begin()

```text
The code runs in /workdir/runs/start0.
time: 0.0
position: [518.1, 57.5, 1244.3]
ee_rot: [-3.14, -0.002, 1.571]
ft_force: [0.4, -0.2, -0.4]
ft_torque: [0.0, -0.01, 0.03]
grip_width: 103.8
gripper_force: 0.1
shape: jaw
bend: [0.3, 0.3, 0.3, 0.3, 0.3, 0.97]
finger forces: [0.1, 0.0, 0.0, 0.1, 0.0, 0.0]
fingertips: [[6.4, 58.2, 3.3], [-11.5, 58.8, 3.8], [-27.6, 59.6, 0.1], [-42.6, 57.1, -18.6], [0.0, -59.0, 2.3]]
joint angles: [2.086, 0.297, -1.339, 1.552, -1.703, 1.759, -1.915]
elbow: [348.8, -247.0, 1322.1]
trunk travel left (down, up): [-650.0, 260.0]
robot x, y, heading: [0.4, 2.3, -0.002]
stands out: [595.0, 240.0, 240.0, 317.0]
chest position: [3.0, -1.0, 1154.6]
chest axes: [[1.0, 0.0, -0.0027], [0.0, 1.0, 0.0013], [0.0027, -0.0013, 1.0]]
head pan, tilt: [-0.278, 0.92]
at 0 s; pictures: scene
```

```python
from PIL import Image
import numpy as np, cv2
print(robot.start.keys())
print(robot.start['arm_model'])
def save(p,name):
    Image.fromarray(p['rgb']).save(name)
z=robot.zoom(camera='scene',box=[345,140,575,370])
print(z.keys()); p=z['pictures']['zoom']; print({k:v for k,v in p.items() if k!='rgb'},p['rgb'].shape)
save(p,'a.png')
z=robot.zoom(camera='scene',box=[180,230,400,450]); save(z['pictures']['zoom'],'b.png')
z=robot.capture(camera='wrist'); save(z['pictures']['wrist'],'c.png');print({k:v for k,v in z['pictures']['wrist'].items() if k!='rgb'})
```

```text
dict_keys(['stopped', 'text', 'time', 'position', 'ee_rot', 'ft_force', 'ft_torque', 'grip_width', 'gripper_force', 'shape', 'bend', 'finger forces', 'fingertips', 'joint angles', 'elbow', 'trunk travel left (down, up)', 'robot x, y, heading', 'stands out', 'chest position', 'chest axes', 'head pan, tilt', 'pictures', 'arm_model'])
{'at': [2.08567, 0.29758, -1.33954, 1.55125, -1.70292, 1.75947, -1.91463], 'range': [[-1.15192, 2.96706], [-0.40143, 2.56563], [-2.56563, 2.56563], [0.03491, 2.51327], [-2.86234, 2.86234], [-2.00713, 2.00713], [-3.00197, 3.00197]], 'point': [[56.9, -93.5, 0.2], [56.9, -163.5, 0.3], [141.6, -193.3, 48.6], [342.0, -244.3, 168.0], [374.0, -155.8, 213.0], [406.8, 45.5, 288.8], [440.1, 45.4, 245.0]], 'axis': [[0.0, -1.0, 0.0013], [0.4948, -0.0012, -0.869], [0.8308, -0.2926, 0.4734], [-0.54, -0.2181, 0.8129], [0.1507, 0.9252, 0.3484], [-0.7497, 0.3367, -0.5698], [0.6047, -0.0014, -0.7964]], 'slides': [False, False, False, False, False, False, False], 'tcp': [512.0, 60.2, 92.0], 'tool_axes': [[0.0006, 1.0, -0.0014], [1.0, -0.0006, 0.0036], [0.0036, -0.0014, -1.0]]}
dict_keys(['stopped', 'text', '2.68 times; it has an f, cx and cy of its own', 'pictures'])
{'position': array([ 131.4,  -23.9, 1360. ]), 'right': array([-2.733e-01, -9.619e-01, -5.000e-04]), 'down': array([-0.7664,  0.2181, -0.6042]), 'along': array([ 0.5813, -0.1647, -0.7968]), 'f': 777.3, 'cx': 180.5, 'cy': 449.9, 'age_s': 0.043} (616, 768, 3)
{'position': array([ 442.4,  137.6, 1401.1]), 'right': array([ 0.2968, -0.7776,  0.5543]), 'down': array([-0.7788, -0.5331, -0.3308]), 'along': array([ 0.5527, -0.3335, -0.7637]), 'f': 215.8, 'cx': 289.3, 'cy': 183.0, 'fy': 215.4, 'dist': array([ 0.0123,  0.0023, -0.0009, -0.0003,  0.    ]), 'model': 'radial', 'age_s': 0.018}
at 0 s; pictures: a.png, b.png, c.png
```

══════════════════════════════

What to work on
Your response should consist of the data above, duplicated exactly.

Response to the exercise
begin()

```text
The code runs in /workdir/runs/start0.
time: 0.0
position: [518.1, 57.5, 1244.3]
ee_rot: [-3.14, -0.002, 1.571]
ft_force: [0.4, -0.2, -0.4]
ft_torque: [0.0, -0.01, 0.03]
grip_width: 103.8
gripper_force: 0.1
shape: jaw
bend: [0.3, 0.3, 0.3, 0.3, 0.3, 0.97]
finger forces: [0.1, 0.0, 0.0, 0.1, 0.0, 0.0]
fingertips: [[6.4, 58.2, 3.3], [-11.5, 58.8, 3.8], [-27.6, 59.6, 0.1], [-42.6, 57.1, -18.6], [0.0, -59.0, 2.3]]
joint angles: [2.086, 0.297, -1.339, 1.552, -1.703, 1.759, -1.915]
elbow: [348.8, -247.0, 1322.1]
trunk travel left (down, up): [-650.0, 260.0]
robot x, y, heading: [0.4, 2.3, -0.002]
stands out: [595.0, 240.0, 240.0, 317.0]
chest position: [3.0, -1.0, 1154.6]
chest axes: [[1.0, 0.0, -0.0027], [0.0, 1.0, 0.0013], [0.0027, -0.0013, 1.0]]
head pan, tilt: [-0.278, 0.92]
at 0 s; pictures: scene
```

```python
from PIL import Image
import numpy as np, cv2
print(robot.start.keys())
print(robot.start['arm_model'])
def save(p,name):
    Image.fromarray(p['rgb']).save(name)
z=robot.zoom(camera='scene',box=[345,140,575,370])
print(z.keys()); p=z['pictures']['zoom']; print({k:v for k,v in p.items() if k!='rgb'},p['rgb'].shape)
save(p,'a.png')
z=robot.zoom(camera='scene',box=[180,230,400,450]); save(z['pictures']['zoom'],'b.png')
z=robot.capture(camera='wrist'); save(z['pictures']['wrist'],'c.png');print({k:v for k,v in z['pictures']['wrist'].items() if k!='rgb'})
```

```text
dict_keys(['stopped', 'text', 'time', 'position', 'ee_rot', 'ft_force', 'ft_torque', 'grip_width', 'gripper_force', 'shape', 'bend', 'finger forces', 'fingertips', 'joint angles', 'elbow', 'trunk travel left (down, up)', 'robot x, y, heading', 'stands out', 'chest position', 'chest axes', 'head pan, tilt', 'pictures', 'arm_model'])
{'at': [2.08567, 0.29758, -1.33954, 1.55125, -1.70292, 1.75947, -1.91463], 'range': [[-1.15192, 2.96706], [-0.40143, 2.56563], [-2.56563, 2.56563], [0.03491, 2.51327], [-2.86234, 2.86234], [-2.00713, 2.00713], [-3.00197, 3.00197]], 'point': [[56.9, -93.5, 0.2], [56.9, -163.5, 0.3], [141.6, -193.3, 48.6], [342.0, -244.3, 168.0], [374.0, -155.8, 213.0], [406.8, 45.5, 288.8], [440.1, 45.4, 245.0]], 'axis': [[0.0, -1.0, 0.0013], [0.4948, -0.0012, -0.869], [0.8308, -0.2926, 0.4734], [-0.54, -0.2181, 0.8129], [0.1507, 0.9252, 0.3484], [-0.7497, 0.3367, -0.5698], [0.6047, -0.0014, -0.7964]], 'slides': [False, False, False, False, False, False, False], 'tcp': [512.0, 60.2, 92.0], 'tool_axes': [[0.0006, 1.0, -0.0014], [1.0, -0.0006, 0.0036], [0.0036, -0.0014, -1.0]]}
dict_keys(['stopped', 'text', '2.68 times; it has an f, cx and cy of its own', 'pictures'])
{'position': array([ 131.4,  -23.9, 1360. ]), 'right': array([-2.733e-01, -9.619e-01, -5.000e-04]), 'down': array([-0.7664,  0.2181, -0.6042]), 'along': array([ 0.5813, -0.1647, -0.7968]), 'f': 777.3, 'cx': 180.5, 'cy': 449.9, 'age_s': 0.043} (616, 768, 3)
{'position': array([ 442.4,  137.6, 1401.1]), 'right': array([ 0.2968, -0.7776,  0.5543]), 'down': array([-0.7788, -0.5331, -0.3308]), 'along': array([ 0.5527, -0.3335, -0.7637]), 'f': 215.8, 'cx': 289.3, 'cy': 183.0, 'fy': 215.4, 'dist': array([ 0.0123,  0.0023, -0.0009, -0.0003,  0.    ]), 'model': 'radial', 'age_s': 0.018}
at 0 s; pictures: a.png, b.png, c.png
```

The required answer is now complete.